Перед шатром командующего разожгли костры, на вертела было насажено огромное количество баранов, кабанов и оленей, жители ближайших городков мгновенно доставили несметное количество вина, и амфоры в половину роста человека теснились у лагерной ограды, чем-то напоминая когорту, вернувшуюся с поля боя.
Ветер раздувал жаровни, и огромное пространство было освещено мерцающим, свирепым пламенем и покрыто гулом пьяных, веселых голосов. Как водится, уже сочинялись мифологические по своему характеру рассказы о только что закончившемся сражении. И как водится, лучше всех рассказывали те, кто скромнее всех проявил себя в сражении.
Проконсул обходил «столы», группы рассевшихся прямо на земле или на обломках разломанных осадных башен солдат, неся на вытянутой руке большую чашу с чистой родниковой водой, и всех приветствовал, слыша в ответ восхищенные крики.
Поле пира окружала холодная ночь последнего дня зимы. Еще недавно, еще вчера она казалась враждебной, наполненной угрозами и оскаленными клыками неизвестных опасностей, оттуда доносились нечеловеческие крики какой-то местной нечисти, а теперь аттическая тьма потеплела, оставаясь такой же черной. Ее чернота теперь проявляла свою необыкновенную щедрость, посылая вино и дичь, дикий чеснок и сушеные смоквы, овечий сыр и копченую рыбу.
Голоса странные, правда, все же раздавались, но теперь в них слышалась не угроза, а жалоба.

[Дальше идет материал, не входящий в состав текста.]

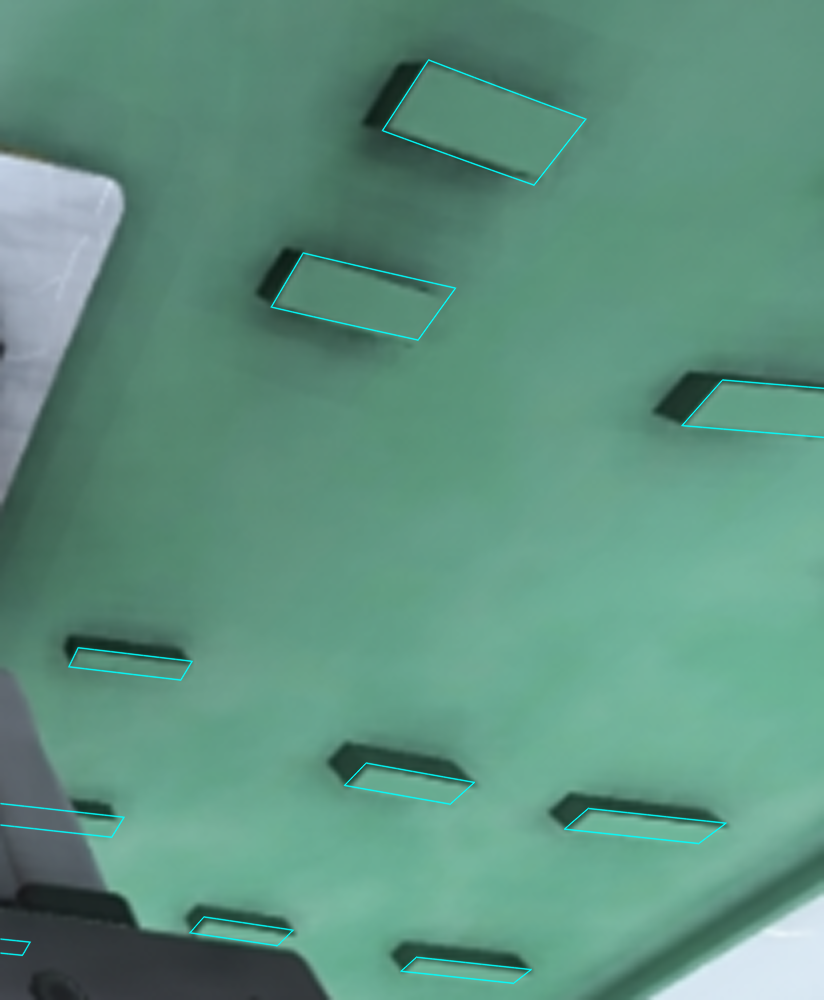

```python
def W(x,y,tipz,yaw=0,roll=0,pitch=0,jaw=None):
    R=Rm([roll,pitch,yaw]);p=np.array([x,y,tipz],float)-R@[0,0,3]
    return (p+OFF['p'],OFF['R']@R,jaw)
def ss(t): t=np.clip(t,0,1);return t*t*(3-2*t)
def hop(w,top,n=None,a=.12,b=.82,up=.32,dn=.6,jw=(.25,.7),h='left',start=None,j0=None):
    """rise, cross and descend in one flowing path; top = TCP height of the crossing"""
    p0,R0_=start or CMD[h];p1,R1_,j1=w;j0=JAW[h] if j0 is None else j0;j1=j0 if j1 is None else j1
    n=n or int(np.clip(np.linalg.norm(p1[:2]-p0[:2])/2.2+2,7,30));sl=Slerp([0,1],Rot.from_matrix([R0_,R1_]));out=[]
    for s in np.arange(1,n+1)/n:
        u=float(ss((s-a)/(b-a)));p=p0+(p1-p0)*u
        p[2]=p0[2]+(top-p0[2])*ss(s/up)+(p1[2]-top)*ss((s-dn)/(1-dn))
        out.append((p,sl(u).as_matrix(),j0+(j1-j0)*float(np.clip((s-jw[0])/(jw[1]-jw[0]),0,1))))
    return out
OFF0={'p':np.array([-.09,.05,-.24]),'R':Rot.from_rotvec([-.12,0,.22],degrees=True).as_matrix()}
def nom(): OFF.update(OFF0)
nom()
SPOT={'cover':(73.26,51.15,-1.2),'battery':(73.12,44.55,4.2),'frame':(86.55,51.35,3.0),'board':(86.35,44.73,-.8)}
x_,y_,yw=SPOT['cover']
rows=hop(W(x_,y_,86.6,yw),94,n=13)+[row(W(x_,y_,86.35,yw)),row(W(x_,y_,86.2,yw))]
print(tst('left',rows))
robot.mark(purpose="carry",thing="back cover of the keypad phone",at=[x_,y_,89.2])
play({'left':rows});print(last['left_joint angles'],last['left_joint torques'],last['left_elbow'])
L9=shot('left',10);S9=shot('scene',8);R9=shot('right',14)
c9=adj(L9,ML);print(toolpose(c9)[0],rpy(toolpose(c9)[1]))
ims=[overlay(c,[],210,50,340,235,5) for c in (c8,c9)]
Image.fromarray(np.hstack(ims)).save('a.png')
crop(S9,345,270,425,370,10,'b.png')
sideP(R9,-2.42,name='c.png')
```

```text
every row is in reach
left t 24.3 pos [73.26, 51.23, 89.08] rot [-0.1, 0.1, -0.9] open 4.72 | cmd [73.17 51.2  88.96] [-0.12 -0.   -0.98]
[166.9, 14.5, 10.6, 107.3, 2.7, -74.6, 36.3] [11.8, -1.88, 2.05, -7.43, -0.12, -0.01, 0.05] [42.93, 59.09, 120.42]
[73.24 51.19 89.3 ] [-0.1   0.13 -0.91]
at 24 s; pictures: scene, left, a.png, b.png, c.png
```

Сулла вернулся к шатру, туда, где сидели раненые герои, Бруттий Сура лишился глаза и левой кисти. Это ничего, успокоил его проконсул. Оставшегося довольно, чтобы стать сенатором, и он, Луций Корнелий Сулла, проследит, чтобы именно так продолжилась карьера героя афинской битвы.
Рассказывали, что первым ворвался на стены города Марк Атей, – значит, сказал полководец, он получит гражданский венок.
Архелай убыл в неизвестном направлении.
Архелай убит.
Архелай на острове неподалеку от Пирея, где заранее им были подготовлены укрытие и корабли для дальнейшего бегства.
Сулла понимал, что с Архелаем еще будет много проблем. Очень талантливый военачальник.
И с Луцием Корнелием Цинной будет много проблем. Нет, пожалуй что немного. Через неделю до Рима дойдет известие о взятии Афин, Цинна затрясется как собачий хвост. Он начнет искать пути спасения, а не способ победить, а это уже шаг к поражению.
Проконсул не успел углубиться в размышления достаточно глубоко, как услышал, что привычный шум пира вдруг сделался тише, намного тише.
Сулла вскочил на ноги.
Вряд ли это ночная контратака собравшегося с силами Архелая. Скорее всего, за границами лагеря появилась толпа отбившихся от основной армии понтийцев. Несмотря на все выпитое вино, римляне не забывали о службе. Ворота на запоре, часовые на местах.
– Что там? – недовольно поинтересовался проконсул.
И увидел, сквозь строй огромных костров пятеро или шестеро легионеров тащат большую повозку-короб для перевозки камней для баллисты. И в коробе лежит нечто, укрытое большой дерюгой.